MNC mau menerima karena yang penting batal kehilangan konsesi. Kennedy dan Kongres langsung menyetujui paket stabilisasi IMF, yang oleh BK diselaraskan dengan Rencana Pembangunan Nasional (RPN) Ketiga yang berlaku delapan tahun (1961).

Tahap pertama RPN mencapai swasembada sandang-pangan, tahap kedua memulai industrialisasi. Jangan-jangan RPN jauh lebih baik dibandingkan dengan Repelita. Bandingkan kontrak karya dengan profit-sharing agreement (PSA) ala Orde Baru yang justru antinasionalisasi. PSA seolah menempatkan RI sebagai pemilik, MNC kontraktor.

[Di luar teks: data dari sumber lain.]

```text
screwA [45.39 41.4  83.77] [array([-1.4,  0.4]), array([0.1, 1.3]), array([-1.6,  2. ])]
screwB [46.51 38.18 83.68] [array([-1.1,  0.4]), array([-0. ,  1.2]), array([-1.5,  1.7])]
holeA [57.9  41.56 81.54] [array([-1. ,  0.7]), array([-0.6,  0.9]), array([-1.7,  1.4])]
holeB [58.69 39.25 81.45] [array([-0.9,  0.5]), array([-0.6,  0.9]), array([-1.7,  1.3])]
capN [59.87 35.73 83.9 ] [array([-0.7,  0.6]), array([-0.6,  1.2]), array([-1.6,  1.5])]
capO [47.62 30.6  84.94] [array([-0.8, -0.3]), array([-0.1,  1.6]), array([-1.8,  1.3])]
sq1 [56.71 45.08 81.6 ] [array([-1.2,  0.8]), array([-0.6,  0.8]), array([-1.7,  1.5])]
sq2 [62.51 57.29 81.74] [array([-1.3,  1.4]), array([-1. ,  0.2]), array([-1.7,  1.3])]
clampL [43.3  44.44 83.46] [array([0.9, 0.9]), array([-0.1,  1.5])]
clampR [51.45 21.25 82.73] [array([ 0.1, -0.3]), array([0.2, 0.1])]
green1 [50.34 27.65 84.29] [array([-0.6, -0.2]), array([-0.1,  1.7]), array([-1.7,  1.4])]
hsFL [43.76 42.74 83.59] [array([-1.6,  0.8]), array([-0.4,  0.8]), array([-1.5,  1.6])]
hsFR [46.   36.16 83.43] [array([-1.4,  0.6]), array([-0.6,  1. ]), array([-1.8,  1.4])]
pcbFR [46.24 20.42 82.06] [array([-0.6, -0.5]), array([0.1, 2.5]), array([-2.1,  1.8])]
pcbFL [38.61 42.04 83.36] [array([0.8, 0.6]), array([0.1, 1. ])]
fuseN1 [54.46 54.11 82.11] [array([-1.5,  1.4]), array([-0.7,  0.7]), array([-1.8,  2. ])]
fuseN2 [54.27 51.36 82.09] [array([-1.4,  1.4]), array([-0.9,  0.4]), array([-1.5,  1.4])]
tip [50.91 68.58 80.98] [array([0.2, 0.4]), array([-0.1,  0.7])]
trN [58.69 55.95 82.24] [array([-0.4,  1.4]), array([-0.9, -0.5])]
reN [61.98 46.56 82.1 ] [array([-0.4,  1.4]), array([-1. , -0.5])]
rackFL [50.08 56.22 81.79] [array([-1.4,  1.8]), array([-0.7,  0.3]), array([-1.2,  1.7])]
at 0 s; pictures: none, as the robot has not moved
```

Namun, pada praktiknya MNC yang mengontrol ladang yang mendatangkan laba berlipat ganda-mirip kolonialisme. PSA pernikahan ideal antara kontrak bagi hasil yang seolah menempatkan RI jadi majikan dan sistem kontrak berbasis konsesi/lisensi yang profit oriented.

RI seakan pegang kendali, padahal MNC-lah yang punya kedaulatan. “Klausul stabilisasi” PSA mengatakan UU RI tak berlaku bagi setiap kegiatan MNC dan tak bisa jadi rujukan jika sengketa terjadi-yang berlaku hukum internasional yang tak kenal kepentingan nasional.

“Cerita sukses” PSA ini yang dipakai MNC untuk menguras minyak Irak. Ironisnya BK malah dikagumi presiden yang bukan orang sini: Evo Morales. Populasi 100 juta, 70 persen di desa dan lebih dari 50 persen GNP berasal dari pertanian-dari industri 15 persen.

Utang luar negeri 2,5 miliar dollar AS walau inflasi membengkak akibat PRRI/Permesta, Konfrontasi, dan pembebasan Irian Barat. Tingkat melék huruf naik dari 10 ke 50 persen (1960).

Sukses BK lainnya yang sering disebut orang luar negeri adalah membenahi pendidikan karena kualitas kurikulum membuat generasi muda siap bersaing di tingkat internasional. Nah, ada pertanyaan?